'U' doctors travel to Russia, aid colleagues

By Peter Myers
Daily Staff Reporter

Russia is in the midst of a cardiovascular epidemic. Last week, three University physicians went to St. Petersburg, Russia, to help.

The expedition was organized by the nonprofit group AmeriCares, an international aid organization that specializes in transporting medical supplies and assistance to areas around the world.

"Cardiovascular care in Russia is a disaster," said Director of Cardiology Preventative Research and Education Lori Mosca, one of the three volunteering physicians.

"You've got a country that has recently received political freedom ... but the reality is that most of them don't enjoy the basics of life that they used to," she said.

Rates of cardiovascular disease have risen incredibly since the fall of the Soviet Union, Mosca said.

The expedition was primarily educational, with the American doctors instructing their Russian colleagues in cardiac surgery and disease prevention.

Steven Werns, internal medicine associate professor, was one of the University cardiologists to make the trip. His particular responsibility was to demonstrate coronary angioplasty, a surgical procedure that involves inserting a balloon on a catheter up through a vein in the leg and into the heart.

Russian surgeons, Werns said, are often behind in their knowledge of the latest procedures. Unlike American doctors, they lack the financial resources to travel and stay updated on the newest, most effective treatments.
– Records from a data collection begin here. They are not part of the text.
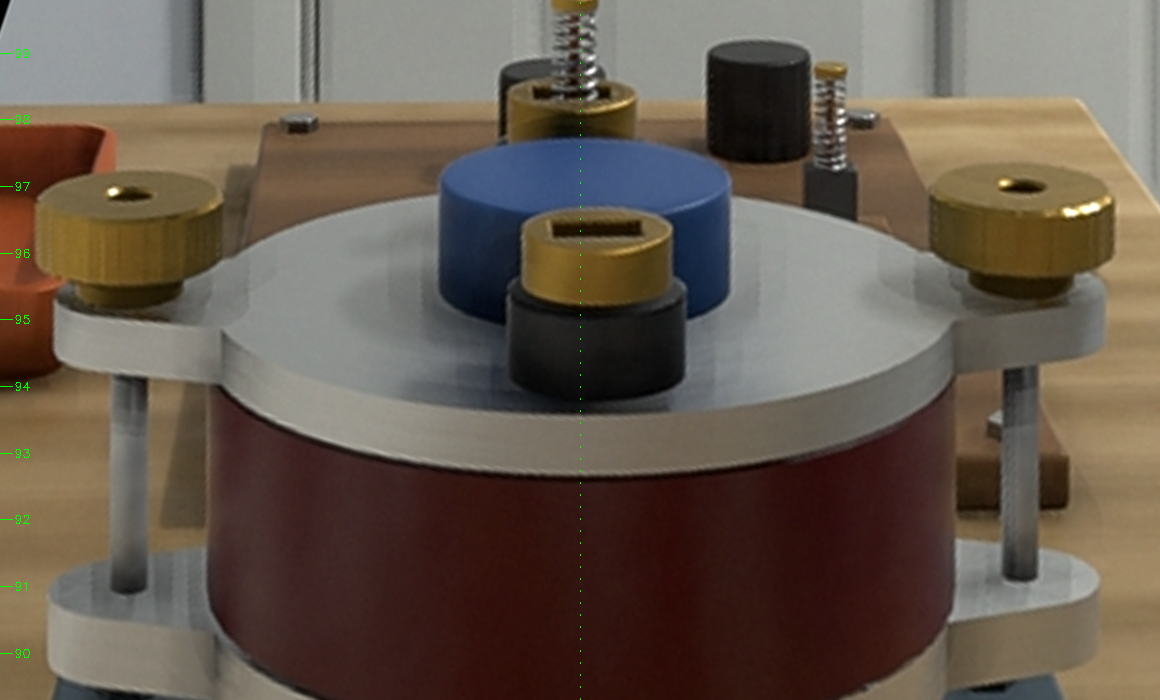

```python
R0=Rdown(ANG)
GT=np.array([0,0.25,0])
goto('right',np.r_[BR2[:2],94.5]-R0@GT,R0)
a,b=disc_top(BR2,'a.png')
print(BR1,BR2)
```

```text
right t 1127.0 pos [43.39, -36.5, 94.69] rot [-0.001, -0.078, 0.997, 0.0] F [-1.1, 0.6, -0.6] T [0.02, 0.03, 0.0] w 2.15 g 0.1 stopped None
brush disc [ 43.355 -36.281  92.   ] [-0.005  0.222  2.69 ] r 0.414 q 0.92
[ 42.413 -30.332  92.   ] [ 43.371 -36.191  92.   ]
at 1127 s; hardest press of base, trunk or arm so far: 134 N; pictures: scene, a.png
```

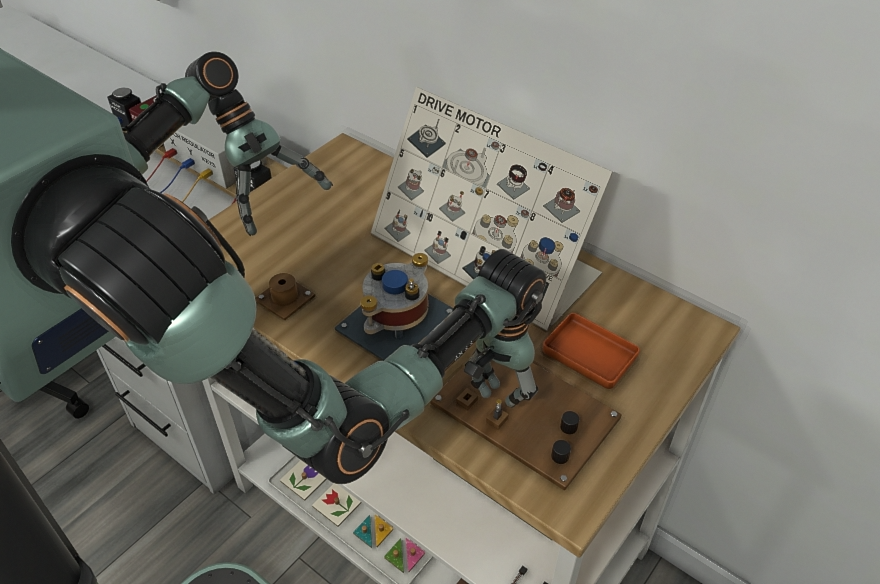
In many ways, Russian hospitals are financially crippled. "They reuse everything," Werns said. Common surgical implements such as catheters, which are used once and thrown away in the United States, are sterilized and reused repeatedly in Russia. Sterilization is often imperfect, Werns said, and catheters tend to break when reused.

The Russian facilities have other shortcomings.
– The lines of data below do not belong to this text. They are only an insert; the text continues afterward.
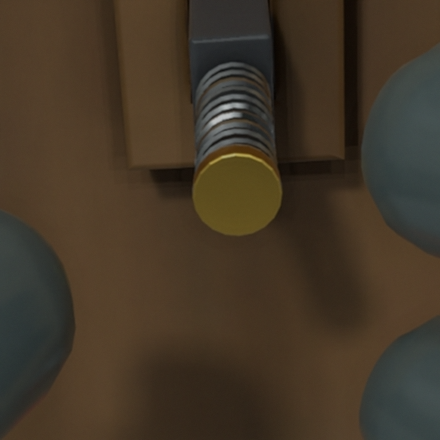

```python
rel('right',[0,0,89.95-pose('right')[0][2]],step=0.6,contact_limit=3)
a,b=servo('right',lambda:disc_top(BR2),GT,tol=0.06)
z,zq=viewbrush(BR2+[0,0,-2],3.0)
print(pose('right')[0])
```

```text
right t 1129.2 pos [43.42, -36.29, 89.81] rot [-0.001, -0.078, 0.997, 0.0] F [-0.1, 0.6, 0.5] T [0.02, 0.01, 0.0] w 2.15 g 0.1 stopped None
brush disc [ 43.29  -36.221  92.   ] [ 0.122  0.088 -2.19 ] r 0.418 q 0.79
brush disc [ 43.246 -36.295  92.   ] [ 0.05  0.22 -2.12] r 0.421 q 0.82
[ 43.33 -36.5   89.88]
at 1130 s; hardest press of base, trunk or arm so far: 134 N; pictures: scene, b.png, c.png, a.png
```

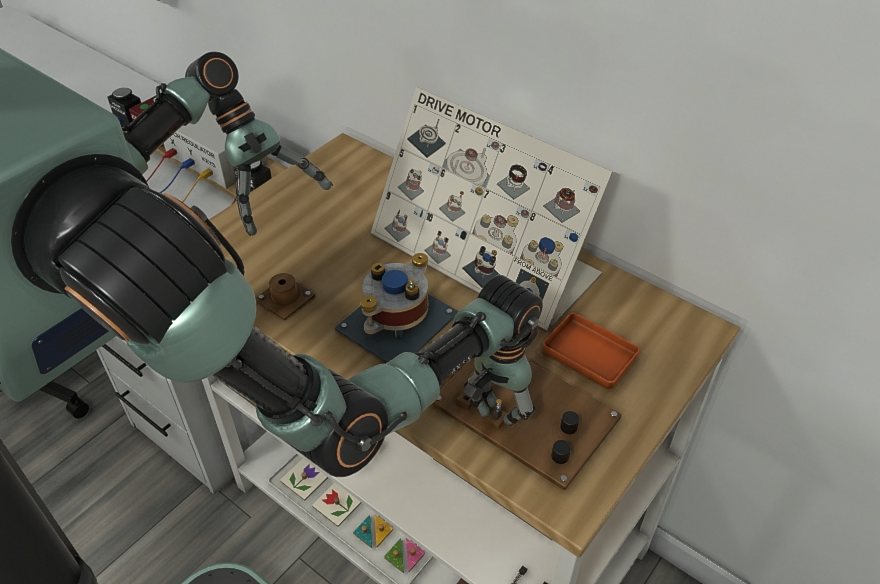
"They're not very clean, they're poorly lighted," Sterns said. Medical equipment such as x-ray machines are severely out of date. "They're using equipment that we probably abandoned 10 to 15 years ago."
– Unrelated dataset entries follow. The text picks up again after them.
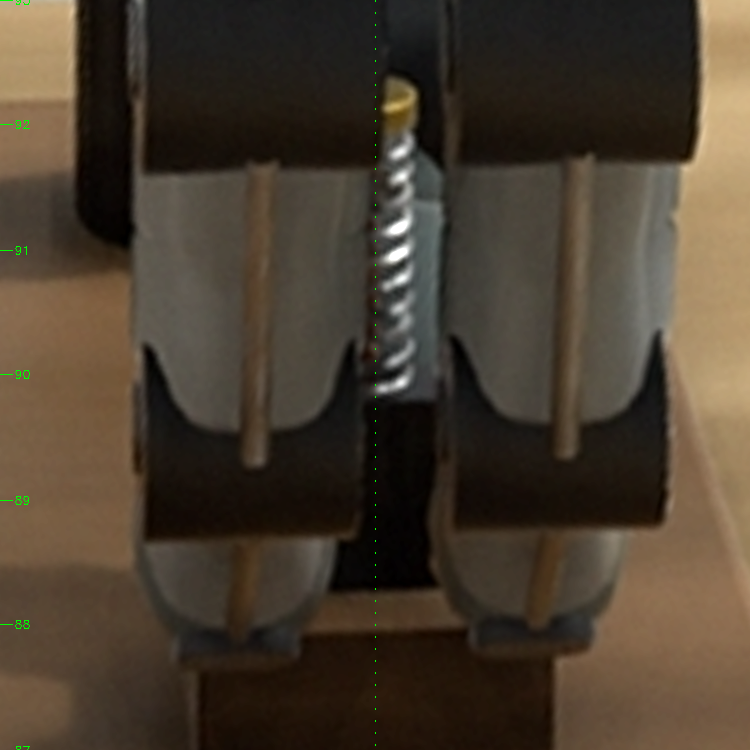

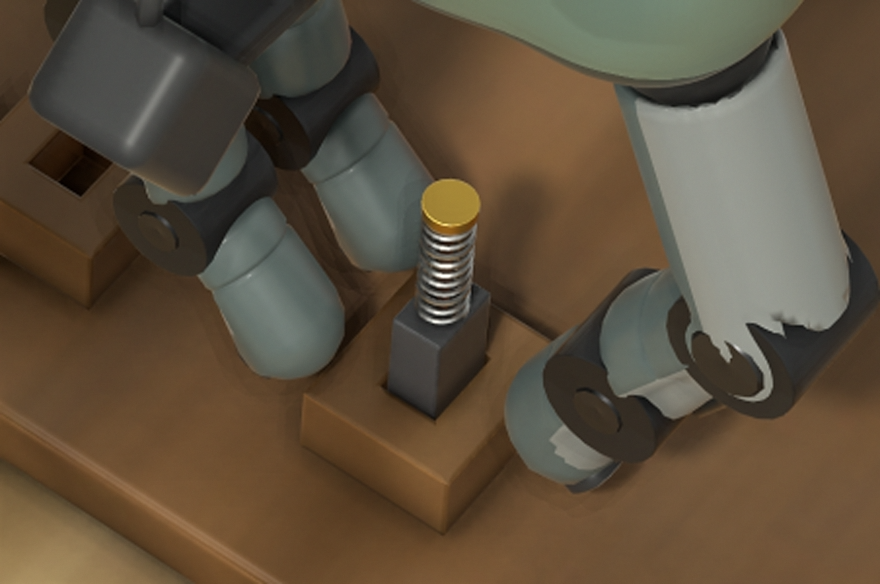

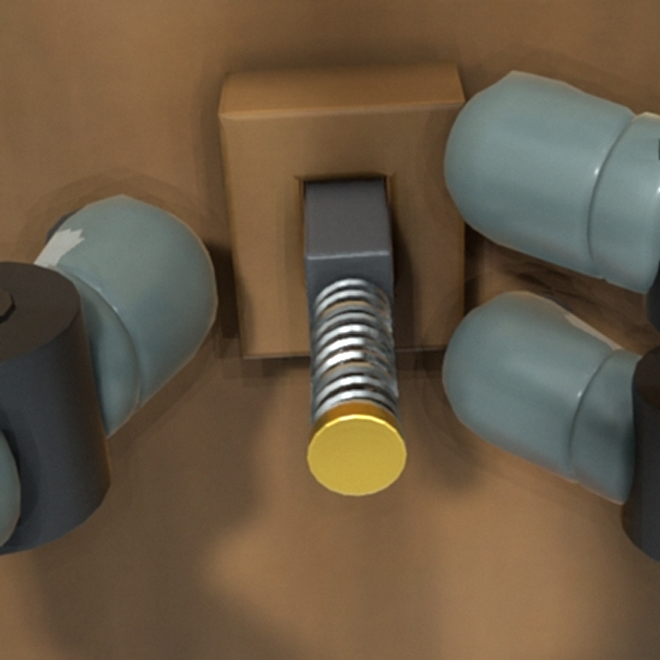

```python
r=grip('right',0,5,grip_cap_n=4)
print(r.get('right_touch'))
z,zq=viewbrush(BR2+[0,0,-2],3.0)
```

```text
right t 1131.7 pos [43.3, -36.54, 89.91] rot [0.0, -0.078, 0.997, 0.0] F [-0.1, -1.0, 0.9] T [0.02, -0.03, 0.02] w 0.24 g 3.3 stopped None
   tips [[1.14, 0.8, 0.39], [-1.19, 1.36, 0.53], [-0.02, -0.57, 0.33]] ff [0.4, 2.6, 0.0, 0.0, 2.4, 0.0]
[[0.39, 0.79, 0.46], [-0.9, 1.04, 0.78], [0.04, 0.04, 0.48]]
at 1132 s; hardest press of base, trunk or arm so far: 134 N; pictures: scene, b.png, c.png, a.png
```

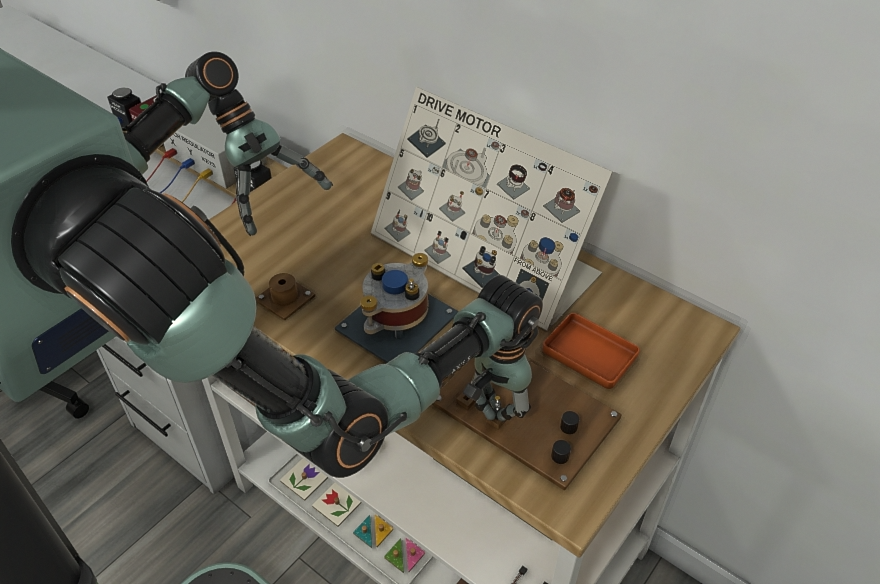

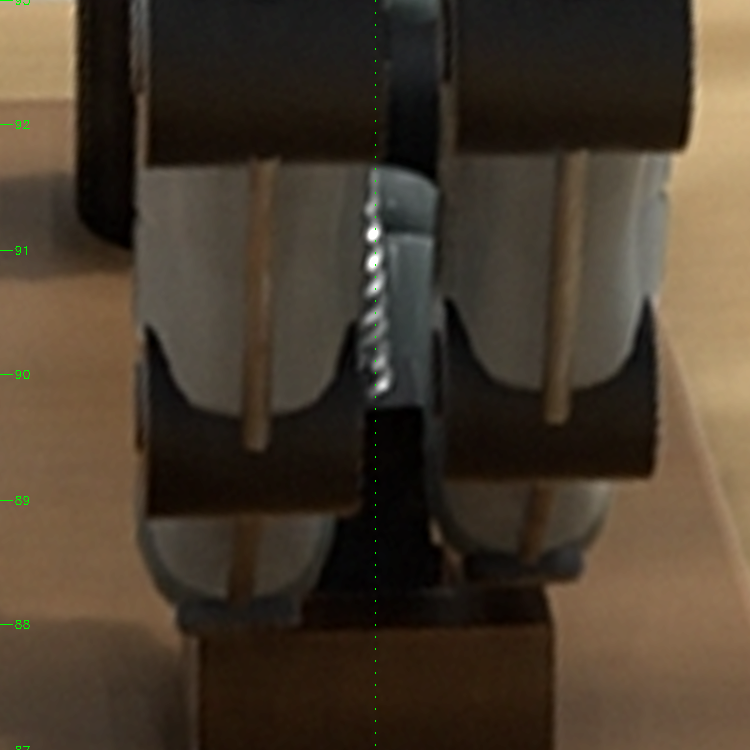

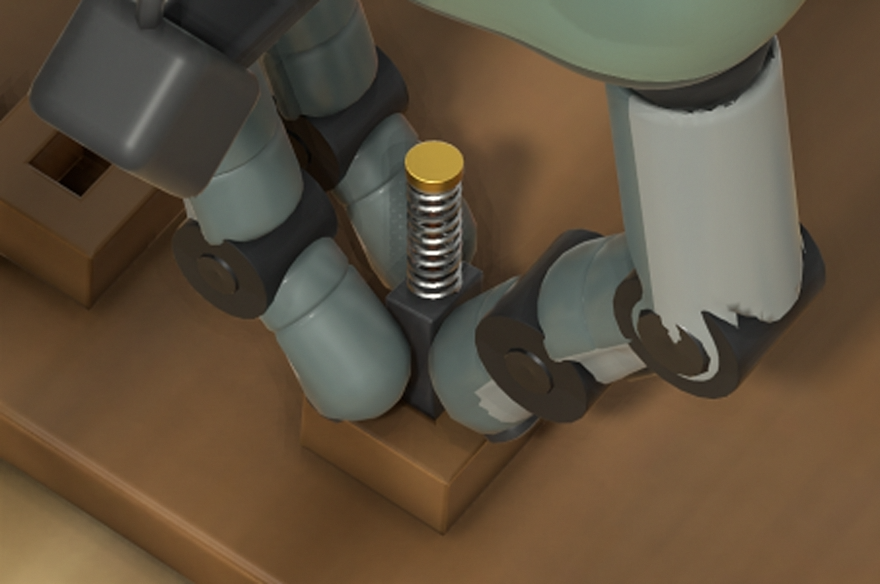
Wide-ranging public-health conditions that are well known in the United States are often not taken seriously. The Russian medical establishment seems to ignore precautions against high cholesterol and smoking.

"It's like practicing medicine in another world," Werns said. "You walk into an operating room and all the doctors are smoking."

Mosca estimates that about 60 percent of the Russian population smokes, and considers it the primary cause of the cardiovascular "epidemic" in Russia.

Mosca has plans to develop a cooperative program between the University's Medical School and the St. Petersburg Medical School that would follow 150 students from each university and hopefully augment their knowledge of cardiology.

Mosca says the solution to the Russian problem lies in education, but also notes that, "the (Russian) physicians are very skilled, but their hands are completely tied because of lack of resources."